A cadre of five to ten individuals working in different services or locations in a locality, each documenting two cases, would generate sufficient evidence to make the case. This cannot be a quantitative study. I have also provided some additional documentary support here.
In summary, in any locality interested in improving services, a group of 5-10 people from different services and locations must compile a list of all local services that deliver any aspect of rehabilitation as their primary purpose, whenever their name. At the same time, 5-10 people who are working in different services and locations should each document, in reasonable detail, 1-3 specific examples of processes that are in some way wasteful, duplicating work, or do not achieve their goal, or in some other way are wrong (my imagination runs dry) or even harms a patient. The following steps are discussed below.

What next?
The approach I am suggesting is centred around localities, meaning geographic areas such as the area covered by a Clinical Commissioning Group. It requires about ten people (at most) who are working in an area to collect some data, turn it into a document, and then to present it to the chief executives of the commissioning organisation, the local NHS Trusts, the chief executive(s) of the relevant Social Services organisation(s), and any other major organisations involved.
The box below sets out a suggested plan.
Six suggested actions
- Between three and five people need to identify and list all the separate rehabilitation services in the locality that see patients, funded by the NHS or Social Services.
- Between three and six clinical staff, preferably working in different services, need to document in some detail actual experiences in patient management.
- The people involved, and one or two others with experience in writing documents for discussion, construct a short (two page) document summarising the findings and highlighting it importance.
- The same group spend some time discussing a possible complete re-organisation into a single rehabilitation service either in steps, or as one event, and write a 2-3 page documents setting out the two options.
- A full document to include the summary (3) and suggested ways forward (4), with the data (1 and 2) as an appendix is produced.
- A covering letter to all relevant chief executives is written, and the letter and documents are sent.
It would be best if at least some of the clinical instances came from people who have recently started in local services, either because of Covid-19 or a a natural move from elsewhere.
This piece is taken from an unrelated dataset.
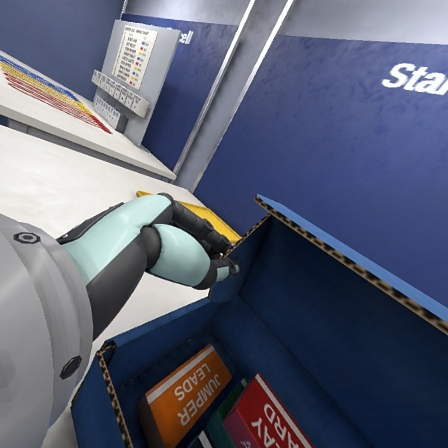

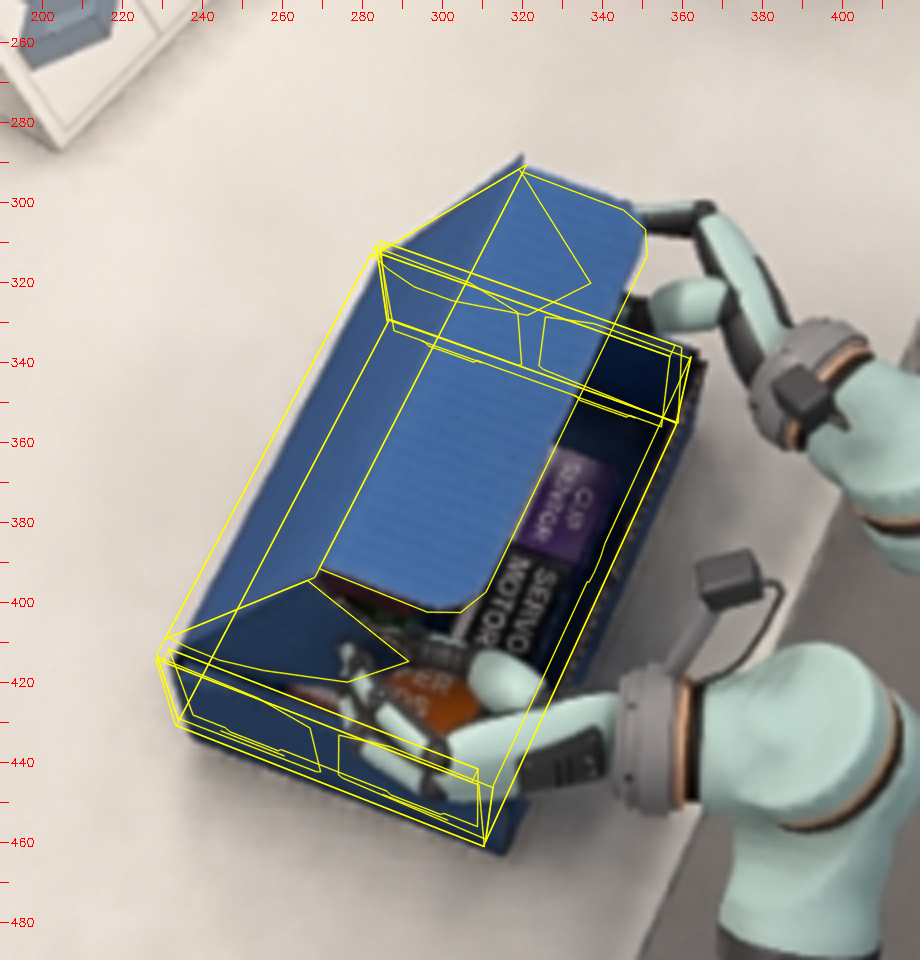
This gives them the advantage of seeing what may just be accepted as normal. It also adds credibility if they are relatively independent, for example usually working outside the service concerned.
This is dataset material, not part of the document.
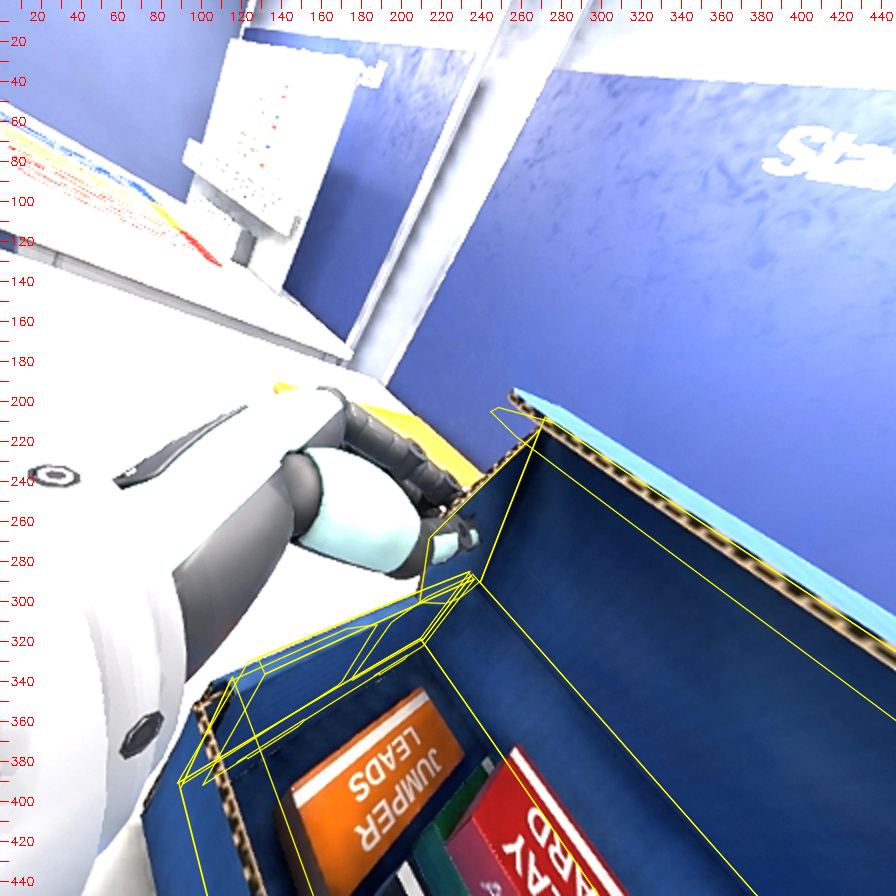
It will also help if at least some of the people have sufficient experience not to be dismissed as ‘just not understanding’.
Involving, as an advisor or helper, someone used to writing and presenting to senior management will help ensure that the document is attended to.
The request to the chief executives is that they:
- acknowledge that the current lack of organisation requires action
- agree to start a process of rapid change towards the goal of a coherently structured single rehabilitation organisation spanning all settings and patients
- will involve the clinicians who produced the data in the process
Postscript
I obviously do not know whether this will help or achieve its goal. However, I do know that
(a) the current situation is about as bad as it can be and
(b) all previous attempts to alter it, using traditional approaches, have failed.